So yeah, the first year or two was really challenging. It was different from Southern California, where we didn’t have a student center. There, it was more of a local church outreach. At UT we had a house that needed a lot of repair. There were students already living there and it wasn’t the best situation; they were mainly there for the cheap rent. I had to adjust to the campus and figure out how to develop a ministry to such a huge campus. I also had to deal with the students who were already there, who weren’t used to having a director and were treating the place like an Adventist frat house with parties and everything. They were not excited about my leadership and they weren’t into the mission of the center, and so there were many conflicts. We ended up having to start things afresh; it was a real challenging time.

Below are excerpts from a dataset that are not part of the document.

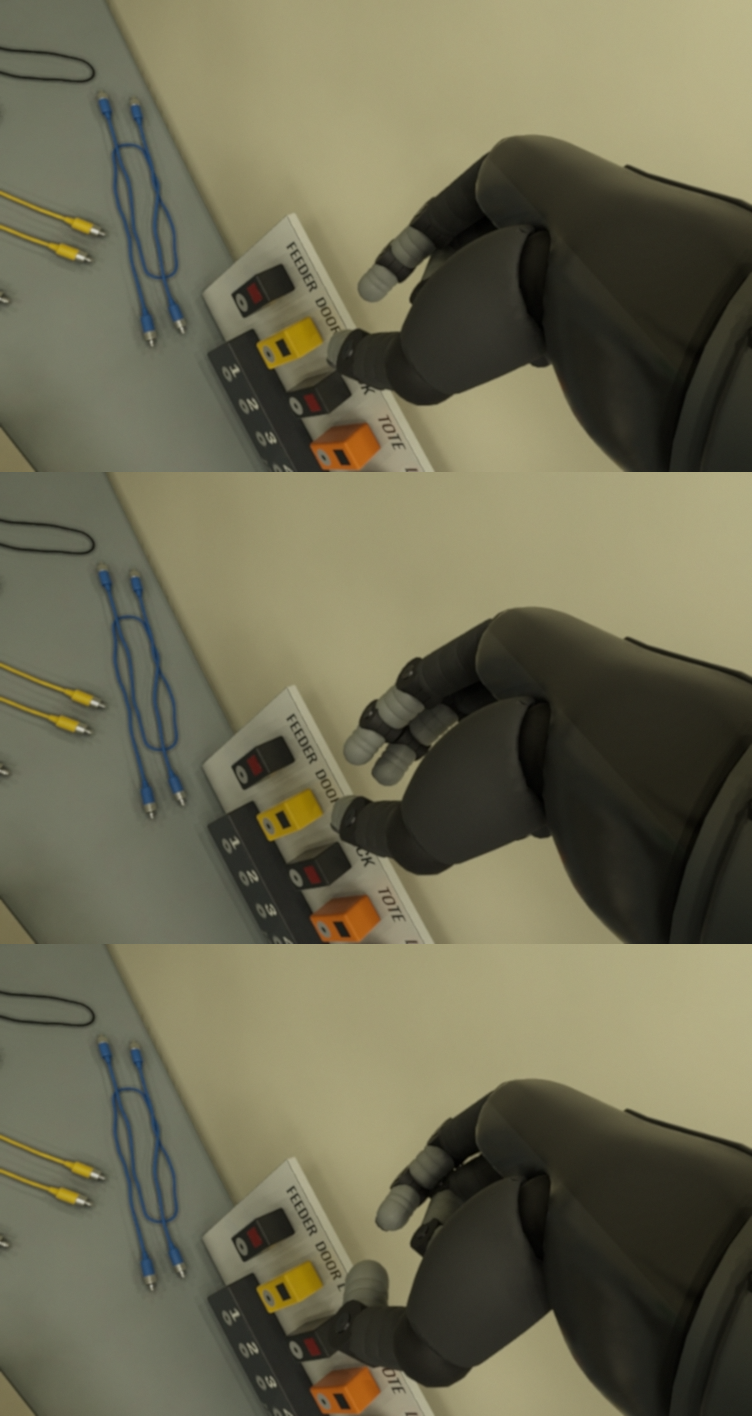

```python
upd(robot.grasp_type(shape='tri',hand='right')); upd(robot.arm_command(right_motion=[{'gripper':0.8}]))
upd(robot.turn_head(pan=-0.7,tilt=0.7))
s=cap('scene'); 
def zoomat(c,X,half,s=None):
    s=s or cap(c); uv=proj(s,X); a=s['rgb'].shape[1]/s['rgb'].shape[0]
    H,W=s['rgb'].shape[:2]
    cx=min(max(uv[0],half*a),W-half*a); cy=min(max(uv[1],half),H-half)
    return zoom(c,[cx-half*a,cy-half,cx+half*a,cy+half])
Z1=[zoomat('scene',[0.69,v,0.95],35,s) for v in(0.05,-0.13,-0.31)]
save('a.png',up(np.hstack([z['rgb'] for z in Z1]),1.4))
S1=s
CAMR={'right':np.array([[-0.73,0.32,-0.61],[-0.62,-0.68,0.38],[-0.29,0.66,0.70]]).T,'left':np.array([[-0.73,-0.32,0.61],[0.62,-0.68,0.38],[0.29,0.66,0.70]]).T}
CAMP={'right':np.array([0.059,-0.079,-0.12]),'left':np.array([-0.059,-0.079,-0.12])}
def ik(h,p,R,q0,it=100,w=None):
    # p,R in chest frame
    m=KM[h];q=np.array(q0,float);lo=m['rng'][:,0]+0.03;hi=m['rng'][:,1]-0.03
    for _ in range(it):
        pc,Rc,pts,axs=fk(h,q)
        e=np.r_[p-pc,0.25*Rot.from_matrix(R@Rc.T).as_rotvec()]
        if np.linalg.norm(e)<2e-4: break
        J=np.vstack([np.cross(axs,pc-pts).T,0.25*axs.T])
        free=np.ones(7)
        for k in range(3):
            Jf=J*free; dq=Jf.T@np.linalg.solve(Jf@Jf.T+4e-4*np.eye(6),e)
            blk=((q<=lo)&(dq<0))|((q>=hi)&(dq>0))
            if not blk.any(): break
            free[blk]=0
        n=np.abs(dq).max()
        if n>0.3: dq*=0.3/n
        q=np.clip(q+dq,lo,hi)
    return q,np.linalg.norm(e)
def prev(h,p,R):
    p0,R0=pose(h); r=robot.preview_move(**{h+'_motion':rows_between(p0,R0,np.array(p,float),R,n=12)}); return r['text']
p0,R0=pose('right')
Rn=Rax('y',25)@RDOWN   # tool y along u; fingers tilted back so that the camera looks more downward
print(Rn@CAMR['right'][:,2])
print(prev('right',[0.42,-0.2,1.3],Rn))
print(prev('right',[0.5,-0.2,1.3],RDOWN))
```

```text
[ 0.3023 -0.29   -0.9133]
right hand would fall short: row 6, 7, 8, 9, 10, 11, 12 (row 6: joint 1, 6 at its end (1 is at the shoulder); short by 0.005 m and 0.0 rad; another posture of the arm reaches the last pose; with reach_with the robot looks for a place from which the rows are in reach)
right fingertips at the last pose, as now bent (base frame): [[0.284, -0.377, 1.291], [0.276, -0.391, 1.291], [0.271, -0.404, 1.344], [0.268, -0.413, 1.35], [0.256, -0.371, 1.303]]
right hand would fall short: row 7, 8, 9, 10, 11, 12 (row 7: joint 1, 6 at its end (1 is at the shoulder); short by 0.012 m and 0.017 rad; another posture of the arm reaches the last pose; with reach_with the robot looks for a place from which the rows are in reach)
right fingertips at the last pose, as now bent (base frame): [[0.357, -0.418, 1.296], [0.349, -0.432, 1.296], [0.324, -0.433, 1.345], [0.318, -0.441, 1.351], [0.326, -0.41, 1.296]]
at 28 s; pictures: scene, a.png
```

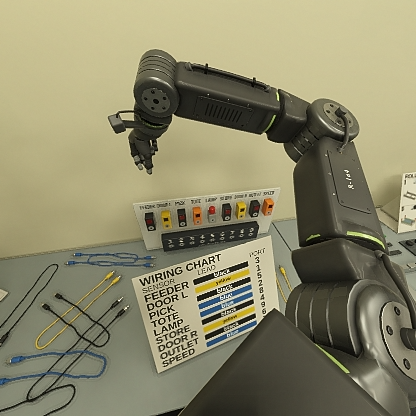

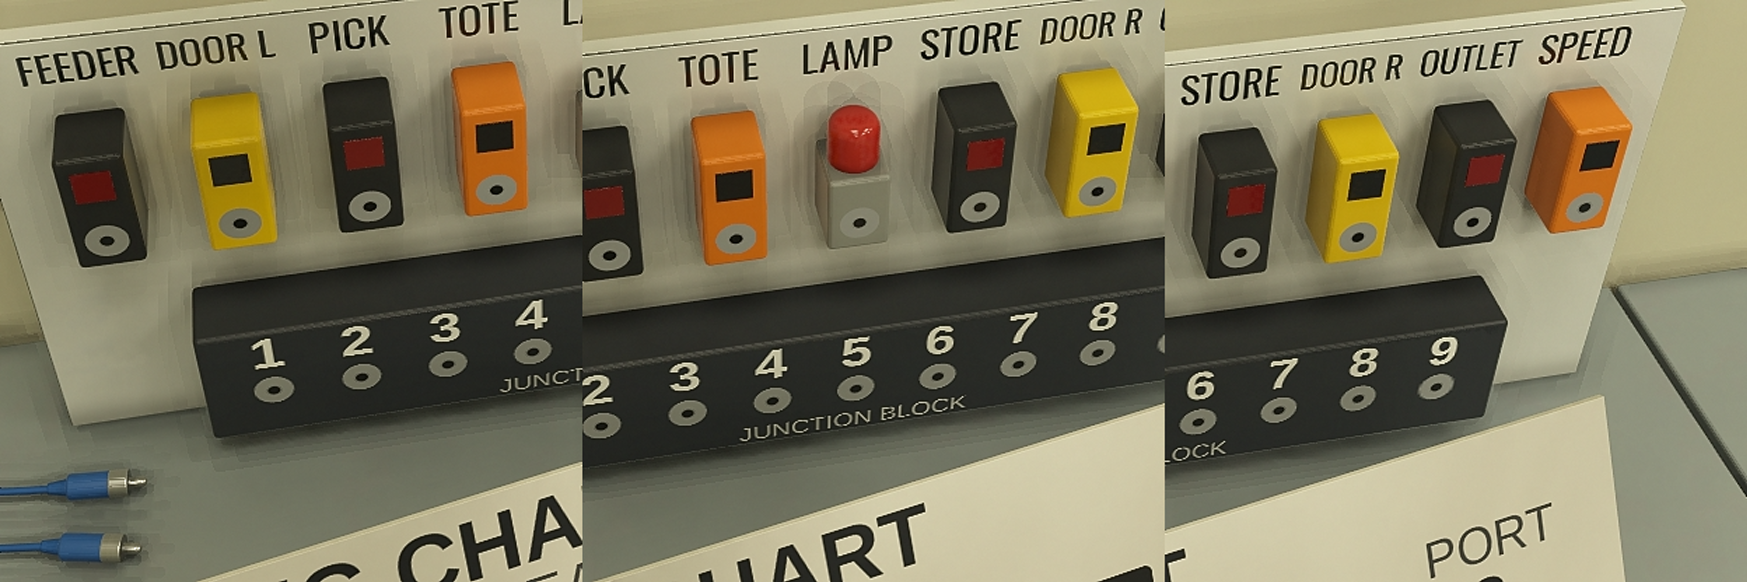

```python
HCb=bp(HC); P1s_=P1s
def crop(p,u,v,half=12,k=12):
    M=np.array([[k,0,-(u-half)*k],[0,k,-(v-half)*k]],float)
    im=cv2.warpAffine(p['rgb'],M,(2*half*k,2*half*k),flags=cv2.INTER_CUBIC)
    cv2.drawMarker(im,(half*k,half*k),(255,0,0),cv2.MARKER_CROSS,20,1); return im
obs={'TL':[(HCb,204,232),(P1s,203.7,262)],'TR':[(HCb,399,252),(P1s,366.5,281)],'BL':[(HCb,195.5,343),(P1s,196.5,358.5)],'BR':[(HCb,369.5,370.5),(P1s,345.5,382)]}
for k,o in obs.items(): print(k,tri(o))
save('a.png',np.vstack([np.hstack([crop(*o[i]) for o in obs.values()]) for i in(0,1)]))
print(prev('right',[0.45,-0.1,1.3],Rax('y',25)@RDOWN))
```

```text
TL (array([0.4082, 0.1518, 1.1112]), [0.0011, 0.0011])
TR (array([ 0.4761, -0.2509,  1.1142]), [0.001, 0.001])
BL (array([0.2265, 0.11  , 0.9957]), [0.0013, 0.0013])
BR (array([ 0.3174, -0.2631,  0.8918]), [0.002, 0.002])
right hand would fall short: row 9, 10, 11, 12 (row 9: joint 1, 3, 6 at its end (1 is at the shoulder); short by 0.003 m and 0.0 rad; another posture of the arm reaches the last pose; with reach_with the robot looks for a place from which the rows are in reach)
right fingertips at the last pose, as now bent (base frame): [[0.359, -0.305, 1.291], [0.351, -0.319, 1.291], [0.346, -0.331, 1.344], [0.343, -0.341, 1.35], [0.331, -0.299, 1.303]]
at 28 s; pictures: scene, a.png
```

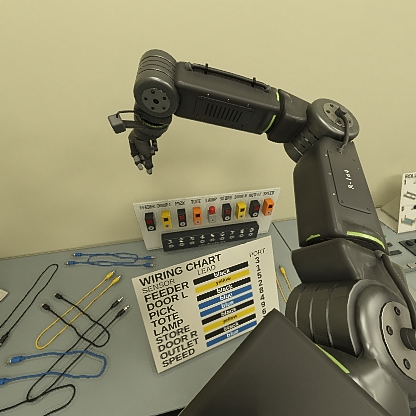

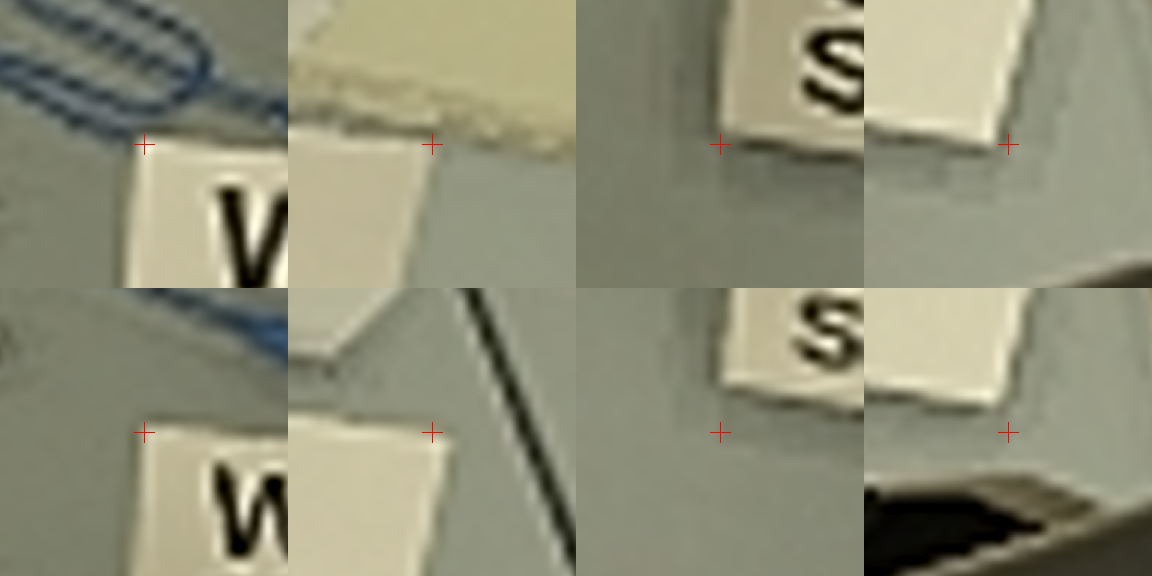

What are some important lessons you’ve learned about life, ministry, Adventism, along the way, that you might not have picked up in a traditional ministry setting.

Oh my . . . .

Just share one or two.

One day I was doing a prayer walk around the campus of UT with some of the other campus ministers. One was more conservative and rather fundamentalistic, and the other was from a more mainline liberal church. The conservative guy was praying for the sin and the secularity of the campus and for people to repent and accept Christ (which I am sure many needed to do). The other guy, however, was seeing God all throughout the campus and praising God for the institution, the talented students, etc. It was almost two totally different perspectives!

Anyway, it was here I began to realize even more that I didn’t bring God to the campus; God preceded me and was already there working long before I arrived. I didn’t so much bring God to the campus as meet him there.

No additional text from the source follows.